The image-forming unit 200 serves to form (transfer) a desired toner image on the printing paper P. As shown in FIG. 1, the four image-forming units 200 a through 200 d and fixer 330 are aligned in a straight line. The image-forming unit 200 is, as shown in FIG. 2, includes a photosensitive drum 210, a pre-charger 220, an exposure device 100, a development device 230, a transfer roller 240, a cleaning section 250, and a screw conveyor 260. FIG. 2 is a schematic sectional view of an exemplified image-forming unit of the image-forming device shown in FIG. 1.

The photosensitive drum 210 includes a photosensitive dielectric layer on a rotatable drum-shaped conductor support, and is used for an image holding member. The photosensitive drum 210, which is, for instance, made by applying a function separation-type organic photoreceptor with a thickness of about 20ì m on a drum-shaped aluminum member, has an outer diameter of 30 mm, and rotates at a circumferential velocity of 70 mm /s to move in the arrow direction. The charger 220 is, for instance, comprised of a scorotron-electrifying device, and gives a constant amount of electric charges (e.g., about −700 V) on the photosensitive drum 210.

The exposure device 100 forms a latent image on the photosensitive drum 210. Any exposure methods known in the art (e.g., the mechanical scanning method and solid state scanning method) can be adopted. In the present embodiment, however, the solid state scanning method that requires no movable section corresponding to a main scanning direction (a direction perpendicular to a sheet conveying direction), and has a simple mechanism is adopted. A description will now be given of a more detailed structure of the exposure device 100 that adopts the solid state scanning method, with reference to FIG. 3. FIG. 3 is a schematic perspective view of the exposure device that adopts a solid state scanning method. The exposure device 100, as shown in FIG. 3, includes an LED array 10, an unmagnified erect image projection lens array 20, a lens array support 30, and a frame 40. The LED array 10, as shown in FIG. 4, includes an LED chip 12, and a pair of driving circuits (Dr-IC) 14 that is placed so as to sandwich the LED chip 12, on a print plate 16 made, for instance, of platinum or the like. FIG. 4 is a schematic view of an LED array 10 provided in the exposure device 100. Light emitted from the LED chip 12 is directed through the unmagnified erect image projection lens array 20, and exposes the photosensitive drum 210. As the unmagnified erect image projection lens array 20 is usable a SELFOC™ Lens Array (SLA) developed by Nippon Sheet Glass Co., Ltd. This lens array 20 is a lens member storing a plurality of optical fibers that can form an unmagnified erect image.

The lens array support 30 is composed of polycarbonate as the main ingredient with 30% glass mixed therein.
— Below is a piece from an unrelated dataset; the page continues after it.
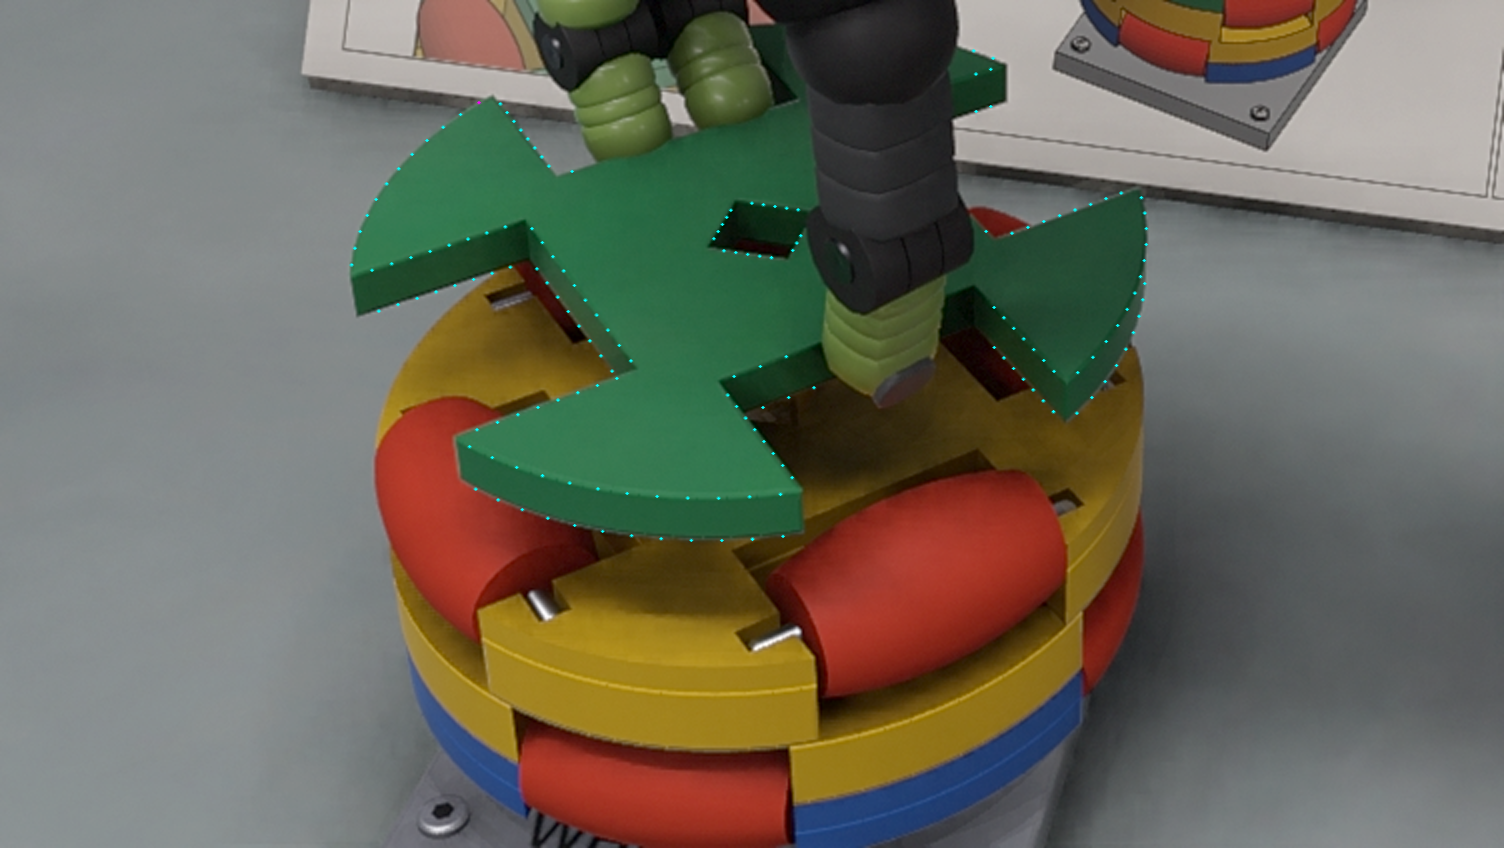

The lens array support 30 supports the unmagnified erect image projection lens array 20 on the top of the LED array 10, and is so arranged to efficiently direct a beam of light into the lens array 20. The frame 40 is, for instance, an aluminum stay, and includes and holds the LED array 10, the unmagnified erect image projection lens array 20, and the lens support 30.
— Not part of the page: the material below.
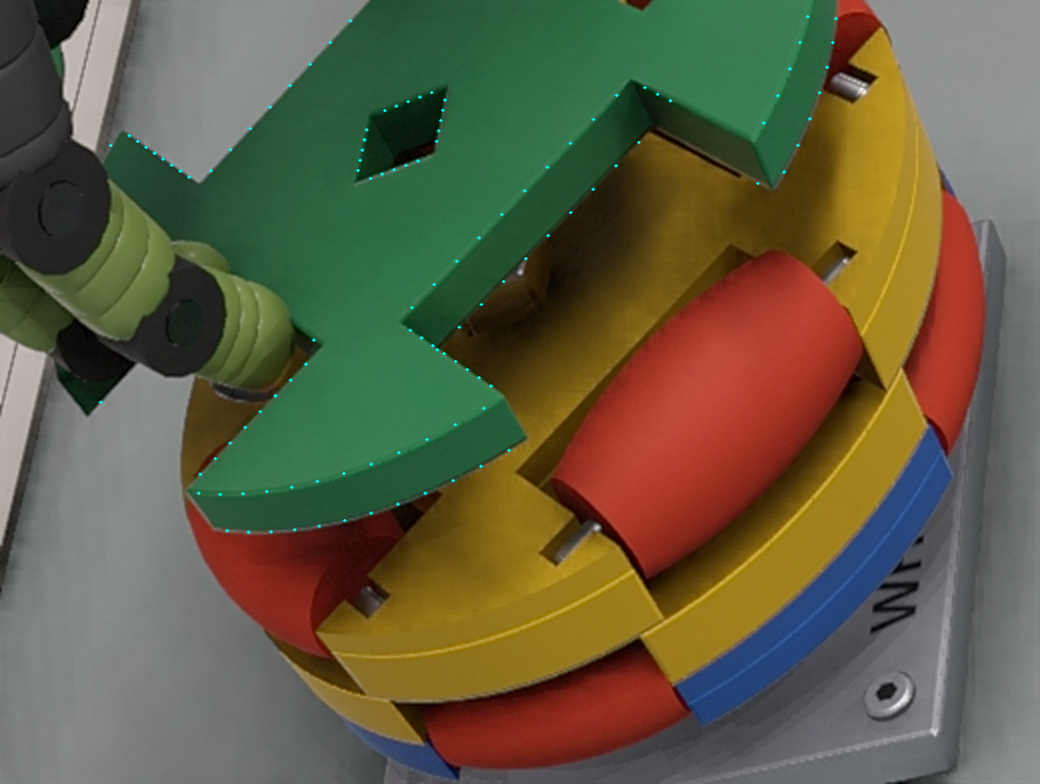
A description will now be given of a bonding device 400 as part of the manufacturing method used for manufacturing the exposure device 100 of the present invention with reference to FIGS. 6 through 15. FIG. 6 is a schematic perspective view of the bonding device 400 that determines a proper position of the unmagnified erect image projection lens array 20 relative to the LED array 10, and bonds them. FIG. 7 is a plan view of the inventive bonding device 400 shown in FIG. 6. FIG. 8 is a front view of the bonding device 400 shown in FIG. 6. FIG. 9 is an enlarged sectional view of principal part of a joint provided in the bonding device 400 shown in FIG. 6. FIG. 10 is an exploded perspective view for explaining an operation of the joint shown in FIG. 9. FIG. 11 is a schematic sectional view for explaining a correction of the bonding device 400 shown in FIG. 6 in a direction Y at an angle è, and a detailed illustration of a holding mechanism for holding the unmagnified erect image projection lens array 20 when an image-forming position is displaced. FIG. 12 is a detailed illustration of a holding mechanism for holding the unmagnified erect image projection lens array 20 when an image-forming position is properly adjusted. FIG. 13 is a schematic perspective view of a variation 400 a of the bonding device shown in FIG. 6. FIG. 14 is an enlarged sectional view of principal part of the bonding device 400 a shown in FIG. 13 for illustrating an electrical connection portion thereof. FIG. 15 is a flowchart for explaining a manufacturing process using the bonding devices 400 and 400 a shown in FIGS. 6 through 13.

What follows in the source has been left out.